Good Mother’s Day Grief

Holidays can bring up a lot–unspoken expectations, commercial pressures, relational dynamics. Social media often adds to the bombardment of images and messages. Mother’s Day in particular can feel loaded–bringing up memories of your complicated relationship with your mom, possibly dredging up grief about what you received or didn’t receive. This holiday might be hard because you hold desires to be a mother, or you did, and you’re not sure how viable they are anymore. Or maybe you are a mother, and it’s not exactly a bed of roses–you may feel alone carrying the mental load for your family. Maybe your mother passed away years ago, and the ache is still palpable. I feel so much with clients, peers, and myself. 

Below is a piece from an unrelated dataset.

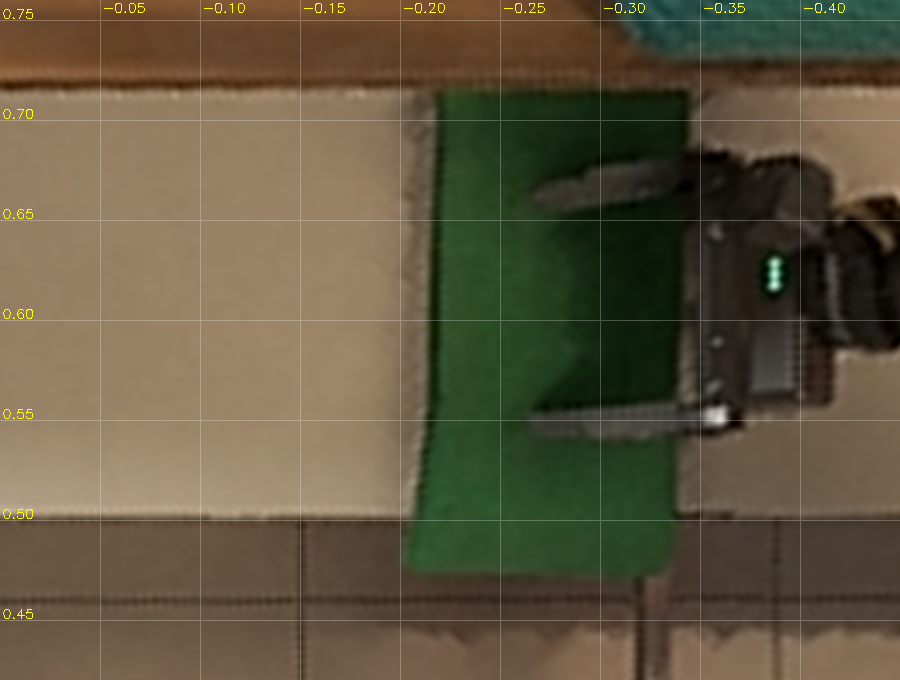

In recent years, I’ve felt grateful to people shedding light on the complicated layers associated with Mother’s Day–whether it be Instagram posts acknowledging this, or my friend Krystal holding a special yoga session for Mother’s Day-related grief, I feel less alone knowing others experience this too. Maybe it reminds me that we are inextricably relational, and mothers are such pivotal figures–they do so much, and yet they also fall short sometimes. 

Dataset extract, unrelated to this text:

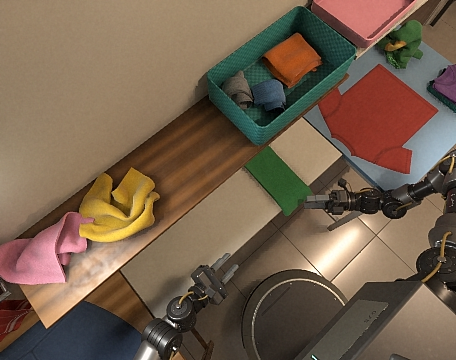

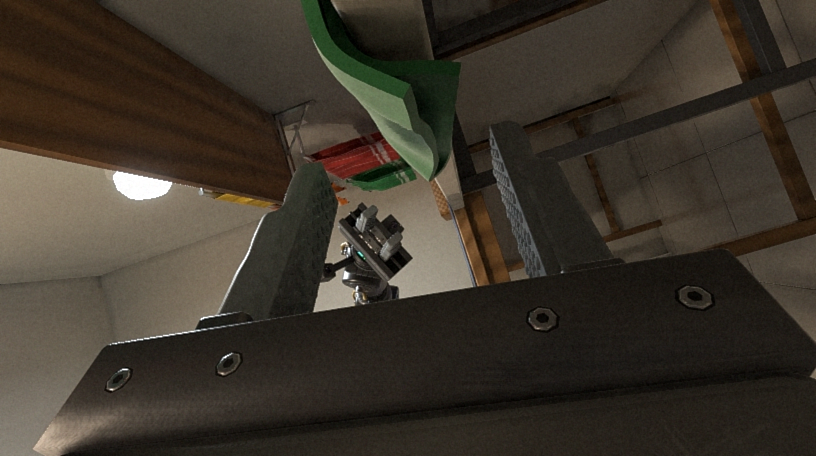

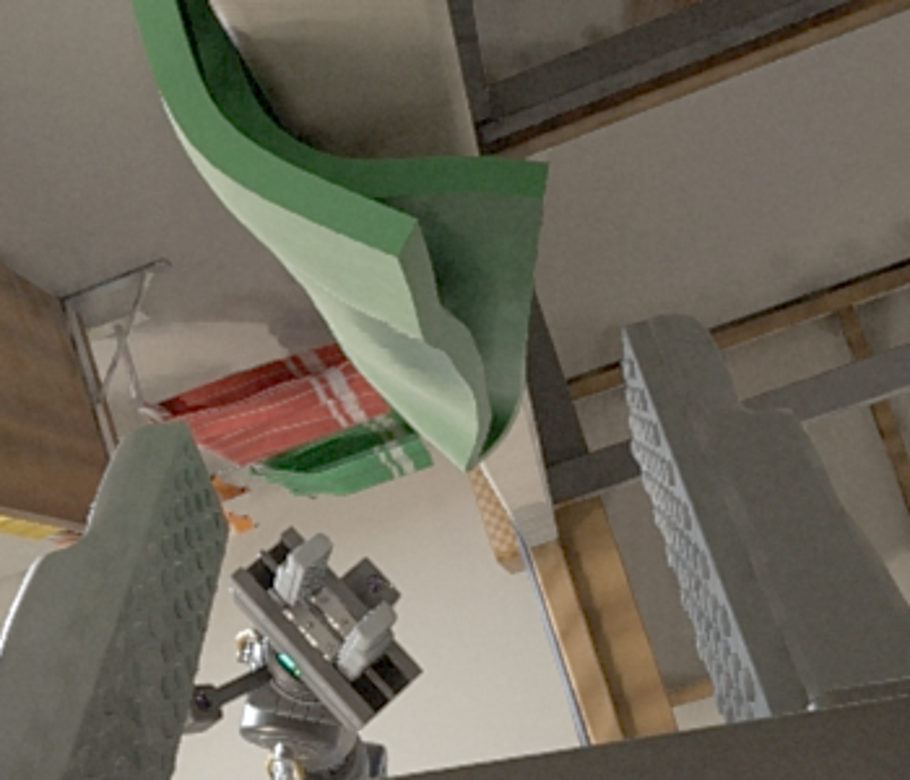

This tension can feel hard to reconcile. We often hear–parents are trying their best. They didn’t know. Yes, that may be true–and sometimes, parents can cause real harm. They can abuse us, neglect us. How do we make peace with all this? Even in the most secure attachments, parents can provide incredible nurture but still hurt us with a sideways comment or misattuned moment. Add intersectional layers of social location (cultural/racial, economic, political, gender, religion, etc). Who to blame? Regardless, we need to name the pain. It’s real.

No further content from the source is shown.